Special Call summary
19 Jan, 2026Transaction overview and strategic rationale
Agreement signed to divest subsidiaries in Buford, GA (USA) and Sevelen (CH) to Certina Group, with closing expected in Q4 2024, pending antitrust approval.
Divested plants generated €175 million in 2023 revenue and employed around 650 people as of year-end.
Transaction aligns with the SHAPE30 strategy, focusing on product transformation, electrification, and improving profitability, especially in the OE segment.
Divestment is part of ongoing portfolio review to support competitiveness and fund investments in e-mobility, heat shield business, and core product transformation.
Certina Group brings automotive supply expertise to the acquired businesses.
Financial implications and revised guidance
Impairments in the mid- to high double-digit million euro range will be booked in Q3 2024 due to IFRS 5 reclassification; figures are provisional and unaudited.

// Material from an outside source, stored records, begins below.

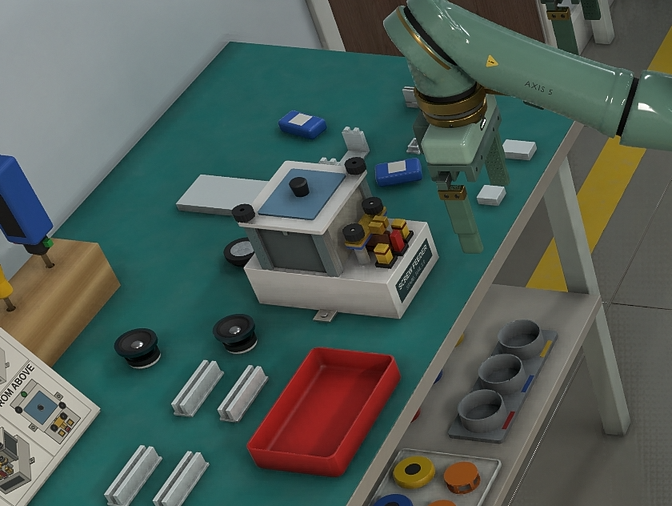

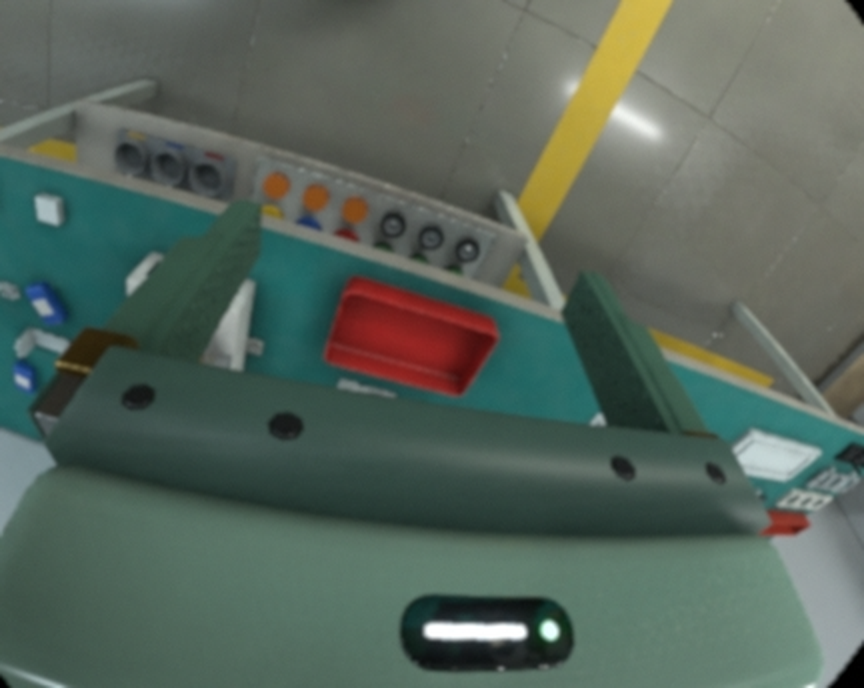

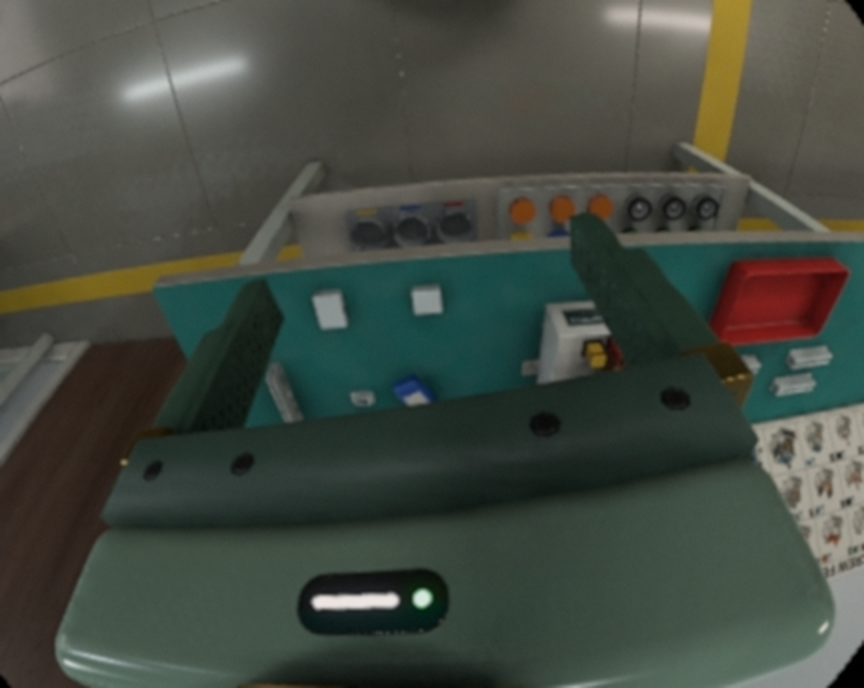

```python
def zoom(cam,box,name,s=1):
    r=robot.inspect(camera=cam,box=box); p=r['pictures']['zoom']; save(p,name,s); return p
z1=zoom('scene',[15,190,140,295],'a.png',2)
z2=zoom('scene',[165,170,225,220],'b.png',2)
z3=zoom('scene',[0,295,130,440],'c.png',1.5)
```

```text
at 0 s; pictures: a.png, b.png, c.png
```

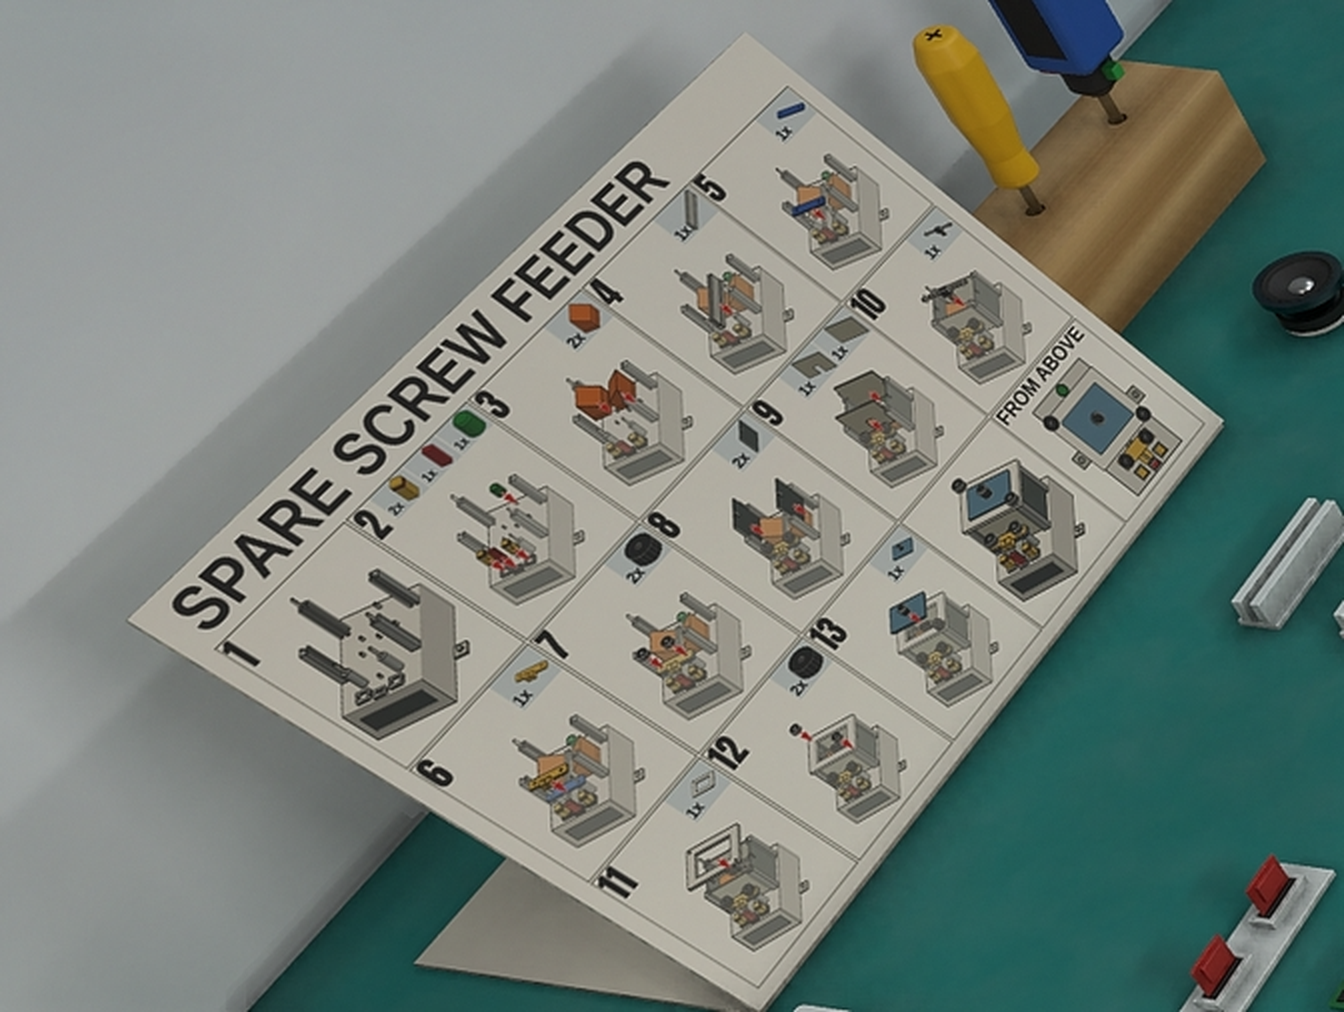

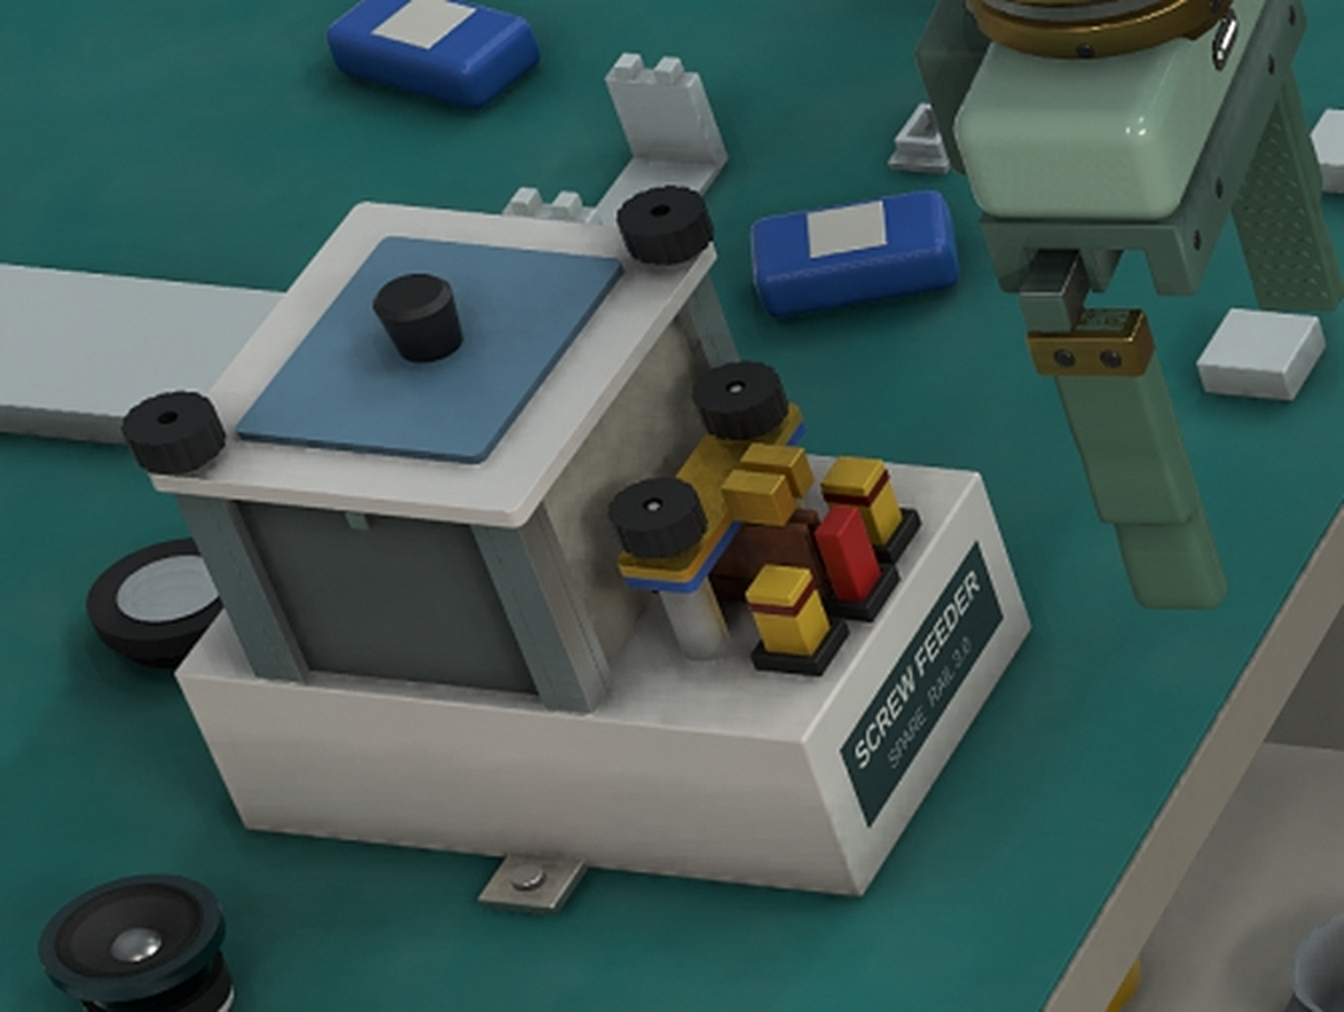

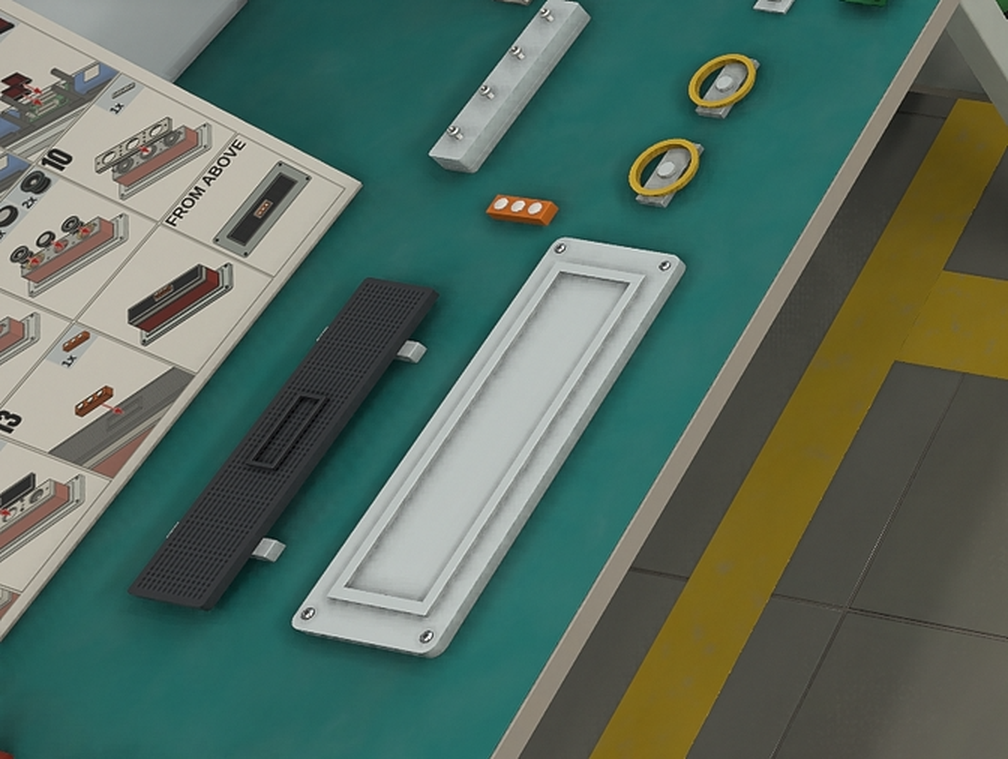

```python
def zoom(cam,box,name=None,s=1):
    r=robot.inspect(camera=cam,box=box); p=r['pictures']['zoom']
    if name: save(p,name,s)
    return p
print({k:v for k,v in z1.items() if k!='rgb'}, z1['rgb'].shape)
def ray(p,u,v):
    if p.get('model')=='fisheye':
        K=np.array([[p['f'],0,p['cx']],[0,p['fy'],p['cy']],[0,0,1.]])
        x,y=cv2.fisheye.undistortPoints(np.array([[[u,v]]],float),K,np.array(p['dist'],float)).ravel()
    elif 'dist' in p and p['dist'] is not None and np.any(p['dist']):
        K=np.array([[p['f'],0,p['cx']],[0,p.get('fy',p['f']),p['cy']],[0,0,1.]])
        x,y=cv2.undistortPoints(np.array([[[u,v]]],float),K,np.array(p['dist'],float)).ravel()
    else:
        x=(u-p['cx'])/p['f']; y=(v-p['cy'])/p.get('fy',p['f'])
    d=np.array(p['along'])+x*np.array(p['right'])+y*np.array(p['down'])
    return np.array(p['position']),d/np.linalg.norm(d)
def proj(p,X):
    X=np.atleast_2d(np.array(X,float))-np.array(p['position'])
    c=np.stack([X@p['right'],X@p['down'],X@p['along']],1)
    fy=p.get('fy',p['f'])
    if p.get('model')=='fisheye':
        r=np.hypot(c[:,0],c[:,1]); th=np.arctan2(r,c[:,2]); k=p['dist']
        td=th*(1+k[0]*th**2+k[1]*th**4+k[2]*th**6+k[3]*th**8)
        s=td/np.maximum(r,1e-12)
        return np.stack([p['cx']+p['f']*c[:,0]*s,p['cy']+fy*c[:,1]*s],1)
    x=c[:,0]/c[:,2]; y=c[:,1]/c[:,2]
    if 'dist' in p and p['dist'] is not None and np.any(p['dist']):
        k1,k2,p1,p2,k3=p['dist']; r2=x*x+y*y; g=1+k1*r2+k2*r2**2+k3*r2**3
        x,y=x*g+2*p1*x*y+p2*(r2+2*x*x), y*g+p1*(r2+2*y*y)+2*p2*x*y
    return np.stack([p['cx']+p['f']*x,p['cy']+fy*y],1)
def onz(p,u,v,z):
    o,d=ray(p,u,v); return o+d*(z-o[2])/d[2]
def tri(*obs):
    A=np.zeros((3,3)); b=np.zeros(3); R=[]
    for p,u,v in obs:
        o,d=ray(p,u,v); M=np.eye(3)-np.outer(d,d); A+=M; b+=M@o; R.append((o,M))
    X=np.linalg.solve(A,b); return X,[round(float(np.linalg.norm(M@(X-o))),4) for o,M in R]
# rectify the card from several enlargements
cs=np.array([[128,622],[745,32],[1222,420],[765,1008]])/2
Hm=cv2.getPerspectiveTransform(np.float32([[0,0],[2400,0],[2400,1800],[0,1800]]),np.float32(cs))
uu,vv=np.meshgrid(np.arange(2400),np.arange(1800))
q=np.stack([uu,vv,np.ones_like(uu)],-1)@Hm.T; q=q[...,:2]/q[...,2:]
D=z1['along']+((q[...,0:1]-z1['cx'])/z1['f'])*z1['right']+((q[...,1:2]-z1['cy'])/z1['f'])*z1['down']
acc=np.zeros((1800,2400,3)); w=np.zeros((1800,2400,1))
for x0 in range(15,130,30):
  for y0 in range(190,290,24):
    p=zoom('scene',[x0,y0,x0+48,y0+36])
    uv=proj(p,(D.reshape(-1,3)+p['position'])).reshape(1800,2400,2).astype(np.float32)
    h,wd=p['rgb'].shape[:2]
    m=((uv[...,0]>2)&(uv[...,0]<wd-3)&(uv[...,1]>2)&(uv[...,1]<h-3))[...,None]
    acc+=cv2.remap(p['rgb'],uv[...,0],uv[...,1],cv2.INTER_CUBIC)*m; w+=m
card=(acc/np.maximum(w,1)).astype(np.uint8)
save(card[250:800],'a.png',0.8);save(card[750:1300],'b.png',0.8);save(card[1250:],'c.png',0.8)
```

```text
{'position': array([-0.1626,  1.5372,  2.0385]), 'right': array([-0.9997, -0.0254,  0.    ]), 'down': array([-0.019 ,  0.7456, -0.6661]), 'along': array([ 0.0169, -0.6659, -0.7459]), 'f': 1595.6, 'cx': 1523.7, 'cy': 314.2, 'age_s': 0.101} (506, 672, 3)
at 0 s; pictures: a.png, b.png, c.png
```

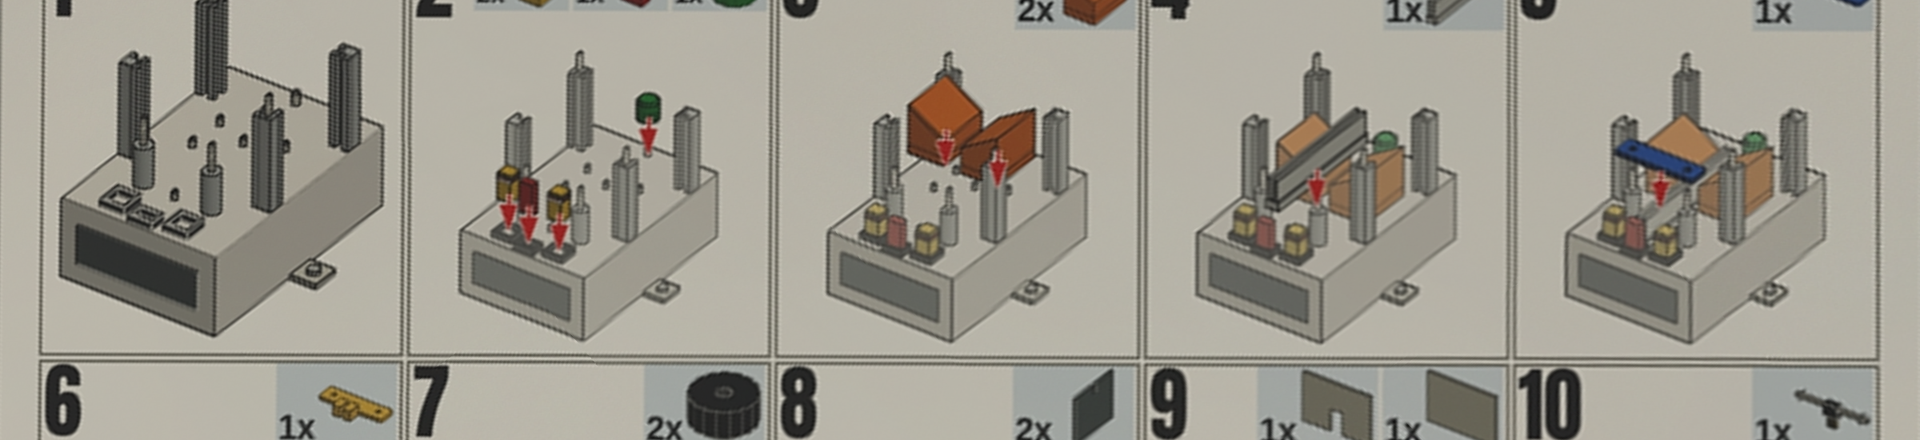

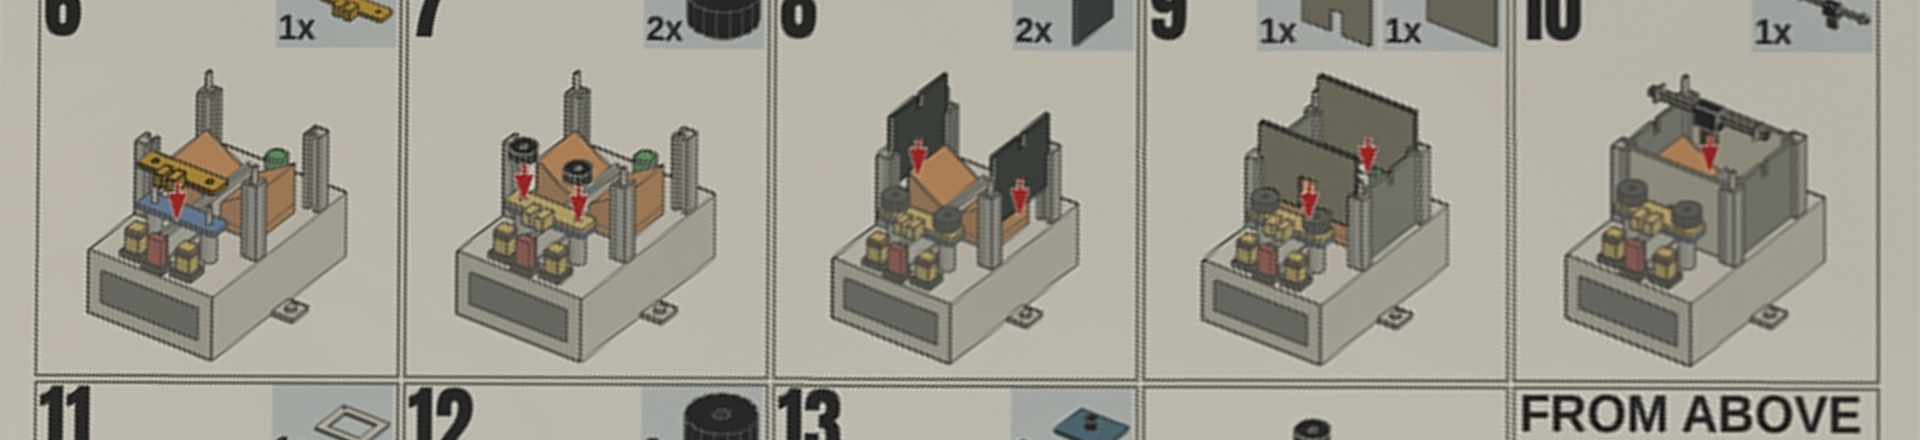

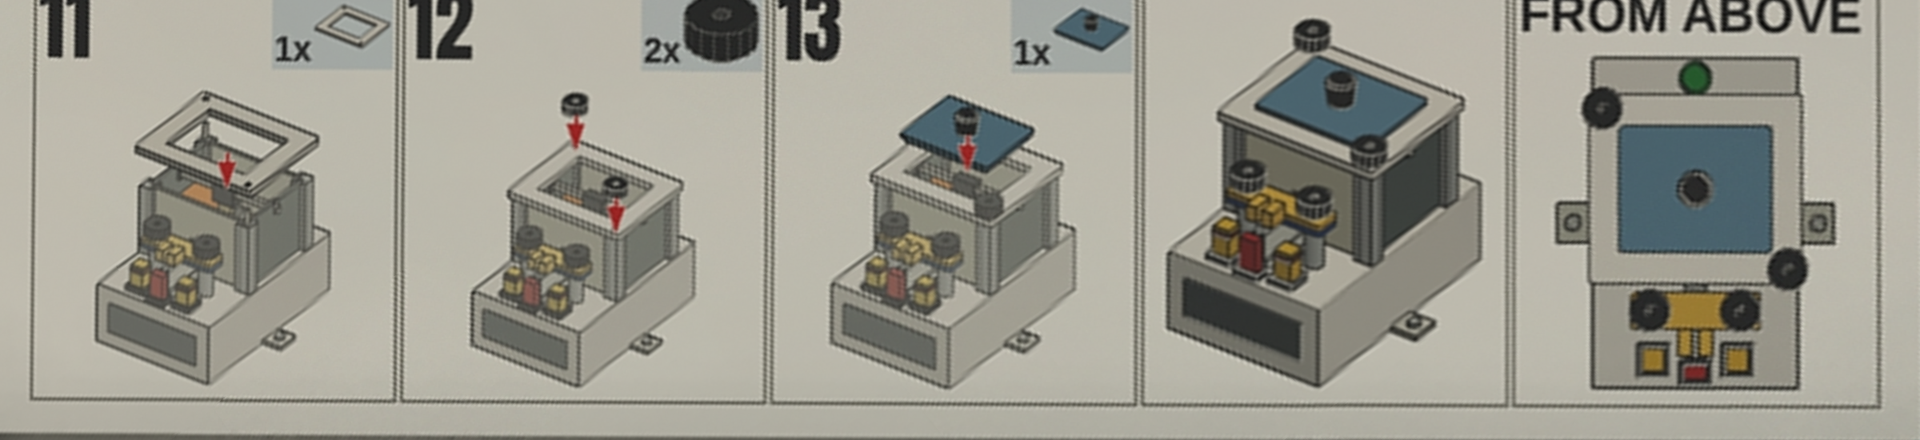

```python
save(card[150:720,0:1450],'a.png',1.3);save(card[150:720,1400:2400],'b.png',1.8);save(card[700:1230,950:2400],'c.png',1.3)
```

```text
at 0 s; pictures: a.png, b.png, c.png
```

2024 revenue guidance revised to slightly below prior year (€1.85 billion), down from previous slight growth expectation.
ROCE now expected significantly below prior year's 5.6%, with previous guidance at around 6%.
Adjusted EBIT margin for 2024 forecast at approximately 5%, with operating free cash flow slightly positive, revised from around 2% of group revenue.
Cash inflow from the disposal expected to be in the low double-digit million euro range.
Operational and market outlook
Divested entities represented about 10% of group sales and balance sheet, and contributed a negative €16 million to 2023 EBIT.
2025 expected to be a transition year, with further transformation and ramp-up of e-mobility contracts.
Aftermarket and battery business segments show growth, while OE segment faces some weakness; global light vehicle production remains sluggish short-term but is expected to grow mid- to long-term.
No major tax impact expected from the transaction; group tax rate should normalize as loss-making entities exit.
CapEx requirements will shift toward e-mobility, with some reduction in maintenance and replacement CapEx from divested assets; capex to be 4–6% of revenue.